28203: some PEP cleaning of toy_buchberger

src/sage/rings/polynomial/toy_buchberger.py

@@ -12,7 +12,7 @@
 method on multivariate polynomial objects.
 
 
-.. note::
+.. NOTE::
 
    The notion of 'term' and 'monomial' in [BW1993]_ is swapped from the
    notion of those words in Sage (or the other way around, however you
@@ -26,8 +26,8 @@
 Consider Katsura-6 w.r.t. a ``degrevlex`` ordering.::
 
     sage: from sage.rings.polynomial.toy_buchberger import *
-    sage: P.<a,b,c,e,f,g,h,i,j,k> = PolynomialRing(GF(32003),10)
-    sage: I = sage.rings.ideal.Katsura(P,6)
+    sage: P.<a,b,c,e,f,g,h,i,j,k> = PolynomialRing(GF(32003))
+    sage: I = sage.rings.ideal.Katsura(P, 6)
 
     sage: g1 = buchberger(I)
     sage: g2 = buchberger_improved(I)
@@ -47,10 +47,10 @@
     sage: Ideal(g1) == Ideal(g2) == Ideal(g3)
     True
 
-If ``get_verbose()`` is `>= 1` a protocol is provided::
+If ``get_verbose()`` is `>= 1`, a protocol is provided::
 
     sage: set_verbose(1)
-    sage: P.<a,b,c> = PolynomialRing(GF(127),3)
+    sage: P.<a,b,c> = PolynomialRing(GF(127))
     sage: I = sage.rings.ideal.Katsura(P)
     // sage... ideal
 
@@ -141,26 +141,27 @@
 from sage.misc.misc import get_verbose
 from sage.structure.sequence import Sequence
 
-#some aliases that conform to Becker and Weispfenning's notation:
+# some aliases that conform to Becker and Weispfenning's notation:
 LCM = lambda f, g: f.parent().monomial_lcm(f, g)
 LM = lambda f: f.lm()
 LT = lambda f: f.lt()
 
-def spol(f,g):
+
+def spol(f, g):
     """
-    Computes the S-polynomial of f and g.
+    Compute the S-polynomial of f and g.
 
     INPUT:
 
-    -  ``f,g`` - polynomials
+    -  ``f, g`` -- polynomials
 
     OUTPUT:
 
     -  The S-polynomial of f and g.
 
     EXAMPLES::
 
-        sage: R.<x,y,z> = PolynomialRing(QQ,3)
+        sage: R.<x,y,z> = PolynomialRing(QQ)
         sage: from sage.rings.polynomial.toy_buchberger import spol
         sage: spol(x^2 - z - 1, z^2 - y - 1)
         x^2*y - z^3 + x^2 - z^2
@@ -171,18 +172,18 @@ def spol(f,g):
 
 def buchberger(F):
     """
-    The original version of Buchberger's algorithm as presented in
-    [BW1993]_, page 214.
+    Compute a Groebner basis using the original version of Buchberger's
+    algorithm as presented in [BW1993]_, page 214.
 
     INPUT:
 
-    - ``F`` - an ideal in a multivariate polynomial ring
+    - ``F`` -- an ideal in a multivariate polynomial ring
 
     OUTPUT:
 
         a Groebner basis for F
 
-    .. note::
+    .. NOTE::
 
        The verbosity of this function may be controlled with a
        ``set_verbose()`` call.
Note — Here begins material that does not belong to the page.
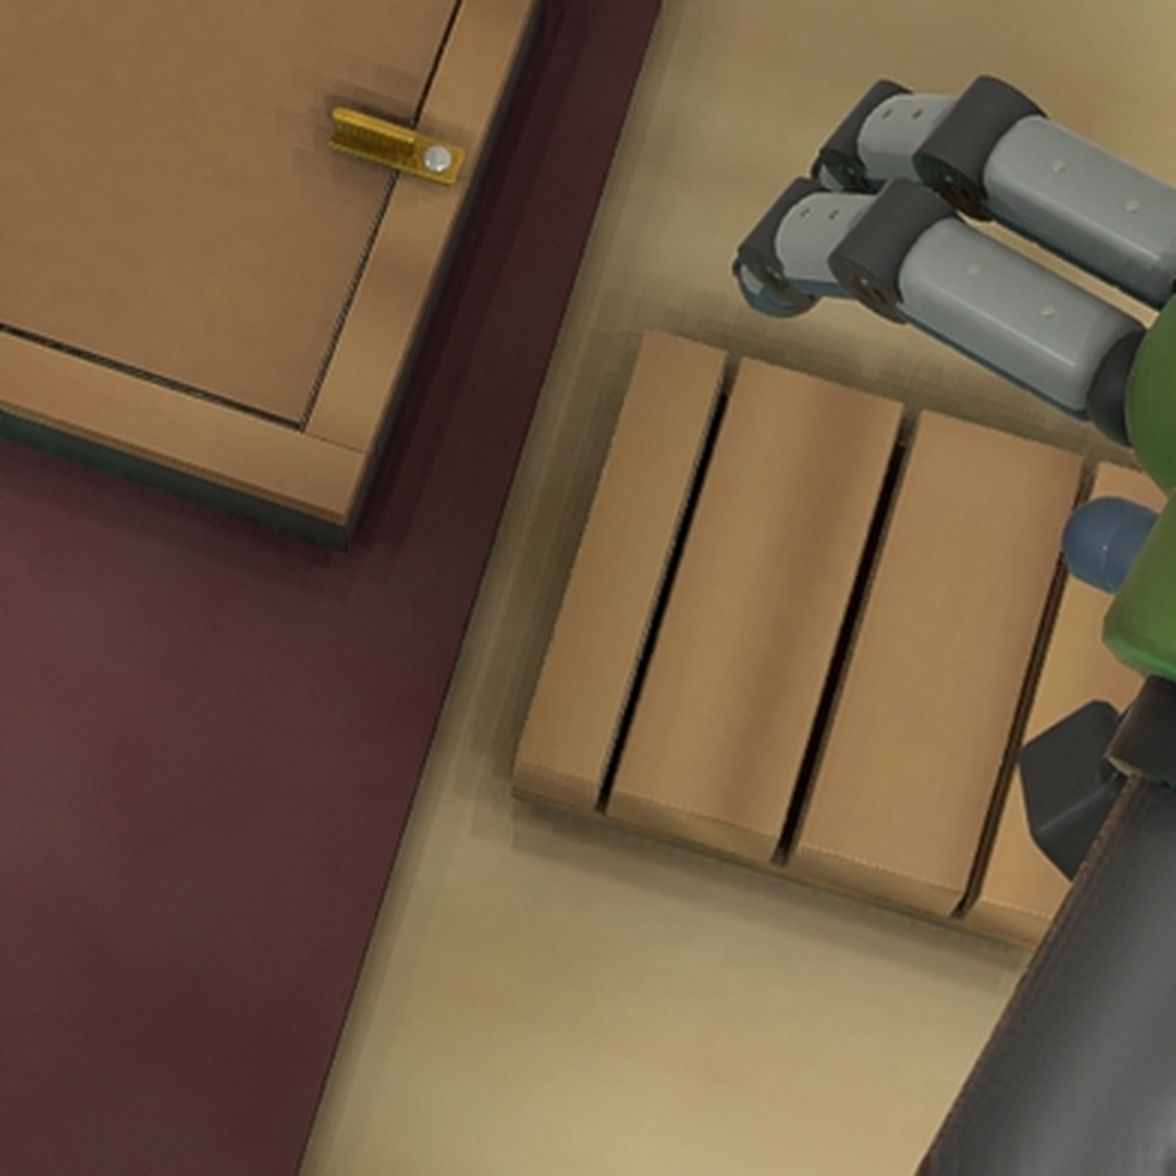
Any value >=1 will result in this
@@ -191,7 +192,7 @@ def buchberger(F):
     EXAMPLES::
 
         sage: from sage.rings.polynomial.toy_buchberger import buchberger
-        sage: R.<x,y,z> = PolynomialRing(QQ,3)
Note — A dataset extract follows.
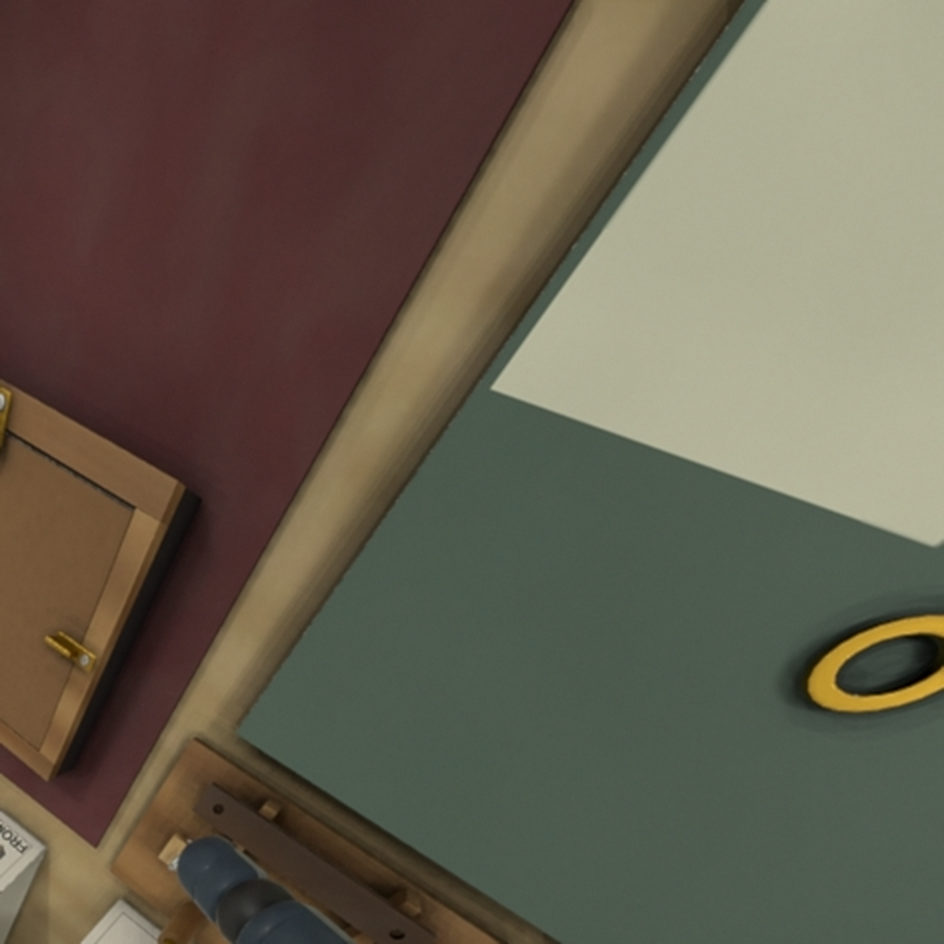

+        sage: R.<x,y,z> = PolynomialRing(QQ)
         sage: I = R.ideal([x^2 - z - 1, z^2 - y - 1, x*y^2 - x - 1])
         sage: set_verbose(0)
         sage: gb = buchberger(I)
@@ -206,14 +207,14 @@ def buchberger(F):
     if get_verbose() >= 1:
         reductions_to_zero = 0
 
-    while B!=set():
-        g1,g2 = select(B)
-        B.remove( (g1,g2) )
+    while B:
+        g1, g2 = select(B)
+        B.remove((g1, g2))
 
-        h = spol(g1,g2).reduce(G)
+        h = spol(g1, g2).reduce(G)
         if h != 0:
-            B = B.union( [(g,h) for g in G] )
-            G.add( h )
+            B = B.union((g, h) for g in G)
+            G.add(h)
 
         if get_verbose() >= 1:
             print("(%s, %s) => %s" % (g1, g2, h))
@@ -226,23 +227,24 @@ def buchberger(F):
 
     return Sequence(G)
 
+
 def buchberger_improved(F):
     """
-    An improved version of Buchberger's algorithm as presented in
-    [BW1993]_, page 232.
+    Compute a Groebner basis using an improved version of Buchberger's
+    algorithm as presented in [BW1993]_, page 232.
 
     This variant uses the Gebauer-Moeller Installation to apply
     Buchberger's first and second criterion to avoid useless pairs.
 
     INPUT:
 
-    - ``F`` - an ideal in a multivariate polynomial ring
+    - ``F`` -- an ideal in a multivariate polynomial ring
 
     OUTPUT:
 
         a Groebner basis for F
 
-    .. note::
+    .. NOTE::
 
        The verbosity of this function may be controlled with a
        ``set_verbose()`` call. Any value ``>=1`` will result in this
@@ -251,30 +253,31 @@ def buchberger_improved(F):
     EXAMPLES::
 
         sage: from sage.rings.polynomial.toy_buchberger import buchberger_improved
-        sage: R.<x,y,z> = PolynomialRing(QQ,3)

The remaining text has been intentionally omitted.